Mysteries deliver. In an incredible range of characters and settings, we get fair play, a chance to learn and guess and get it right– or get stumped. You will be engrossed in the reading experience.
What do you like to see in a good story? Is there anything that will make you put a book down, unfinished?
Great characters, truths, settings, dynamics, premises—all of that engages me because it builds a great plot. Gratuitous anything—violence, language, characterization–turns me off, as does too big an ask in suspending disbelief. Flat getting it wrong stops me, for instance, a character flipping the safety of her Glock on or off—um, I carried a Glock. The only user-controlled safety is a little tab in the trigger.
If you could experience any book again for the first time, which one would it be?
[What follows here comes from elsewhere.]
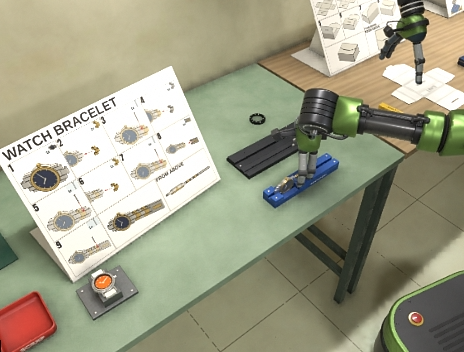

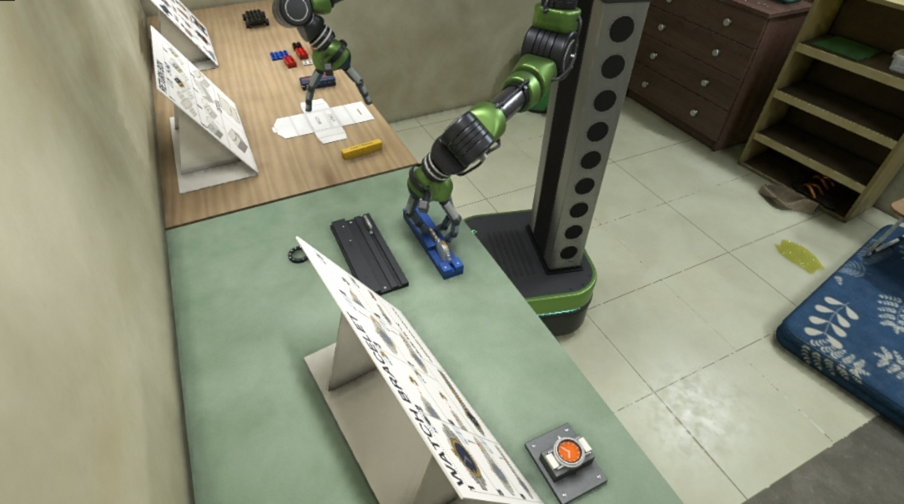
What a great question. You’re sending me straight to childhood, listening to my teacher read Where the Red Fern Grows. “Don’t stop! What happened to Old Dan and Little Ann? Multiplication tables can wait, keep reading!”
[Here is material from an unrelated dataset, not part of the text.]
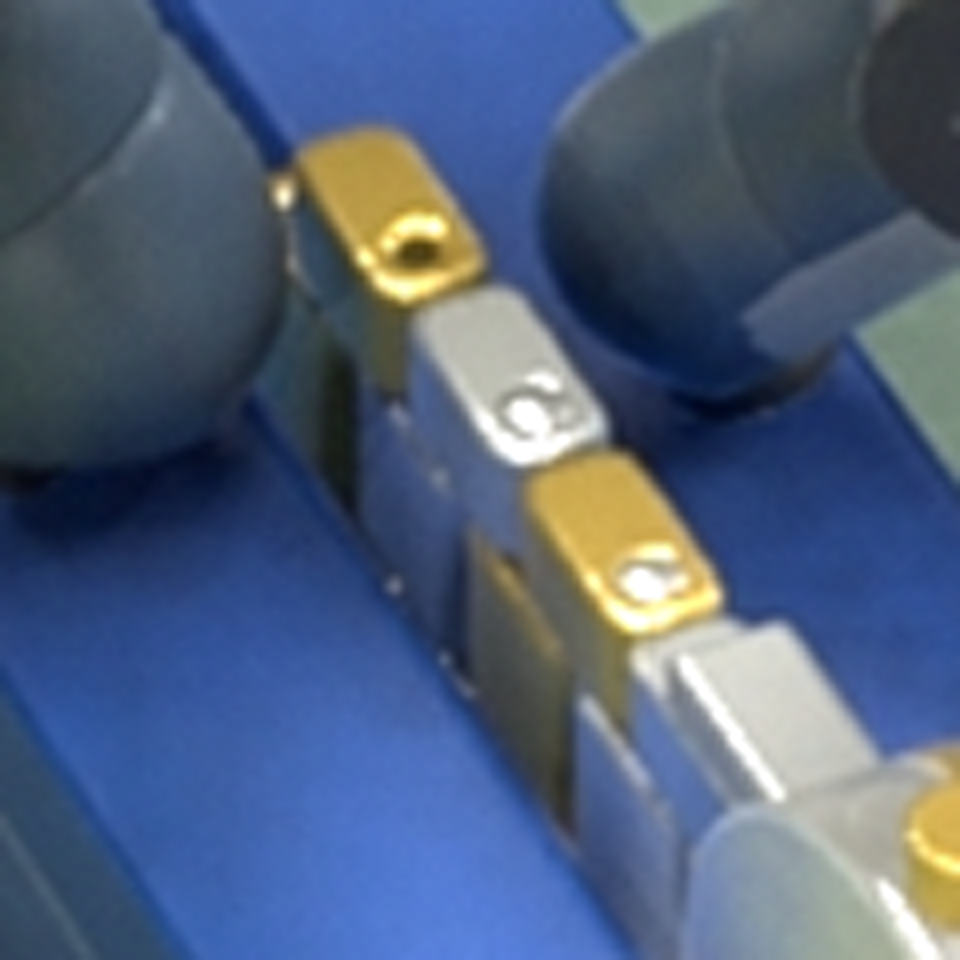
What are you currently reading?
The Notorious RBG, Overdiagnosed, and Switcheroo. There’s a lot to love in biography, science and a great mystery.
What’s next for you? Is there anything else you’d like to share?
I am really excited about the stand-alone suspense I’m working on these days. It’s a parallel novel, an urban woman with a post-WWII photo, and a rural family with a traumatized child. The two stories are linked by an act in the past repeated in the present. The only other thing I’ll say is that when I was a detective, I did these chatty, straight-faced interviews with child victims of abuse, and the kids who had been severely threatened to not tell made an impression on me.
Keep up with Lisa: Website
About Orchids and Stone:
They’re trying to take me. Help! Help me, please.
Daphne Mayfield sought a moment of quiet in a park—a break from city life, a tense relationship, and chronic overwork—but then an elderly woman makes a desperate plea. Daphne is reluctant to get involved when she’s not sure what’s happening, but she wants to help the stranger. Is the rambling old lady the victim of a crime or a victim of dementia?
As her unease grows, Daphne can’t let go of the encounter. No matter what her boyfriend or her friends say. No matter what the retired homicide detective warns. Though she knows she’s meddling in other people’s lives, her instincts scream that the danger is real.
With each increasingly bold intervention, Daphne involves herself in someone else’s crisis until she’s in too deep to turn back. She’s not just fighting for a stranger’s life…she’s fighting for her own.